実はGoogleでも一足先にLLMや機械学習を統合したロボットの実用化に取り組んできた。2022年にはEveryday RobotsというAIロボットの事業開発会社を設立。親会社のAlphabetが「ムーンショットプログラム」を手がけるX(旧Google X)から独立させた。ロボット自体は1本のアームと移動用の車輪を持ち、社内食堂のテーブル拭きやゴミの分別、ドアの開閉などの動作を訓練してきたという。

テーブルを掃除するEveryday Robotsのロボット(同社のウェブサイトから)

言語認識によるロボット制御では、誰かが「腹がすいた」と言うと勝手にポテトチップスを持ってきてくれるような動作が可能としている。ところが、Wiredの報道によれば、2023年1月にAlphabetが発表した12000人もの大規模リストラに伴い、コスト削減の一環として約200人のスタッフを抱えるEveryday Robotsを閉鎖。Google Researchで進められている既存のロボット研究プロジェクトに統合される見通しという。
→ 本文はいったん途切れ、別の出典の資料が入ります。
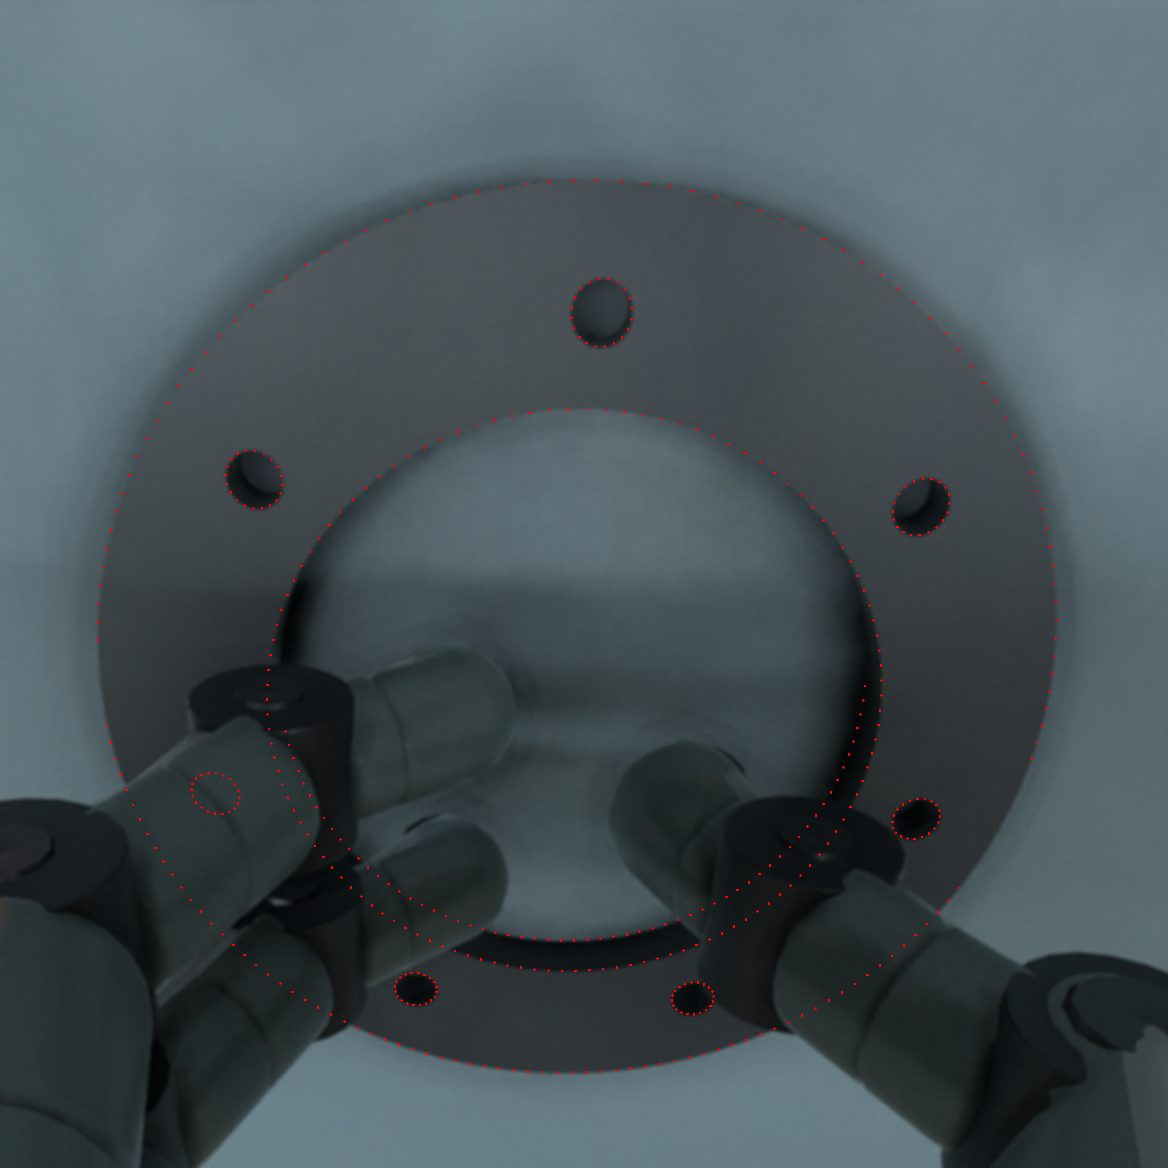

Everyday Robotsのロボットについては1台当たりの価格が数万ドルとの推測もある。限定的な機能を考え合わせても家庭やオフィスに簡単に導入できるような段階ではない。生成系AI(Generative AI)の急速な発展が見込まれる中、自然言語によるロボットの制御は始まったばかり。まるで人間を相手にするように、ロボットと自然にコミュニケーションする未来は来るのだろうか。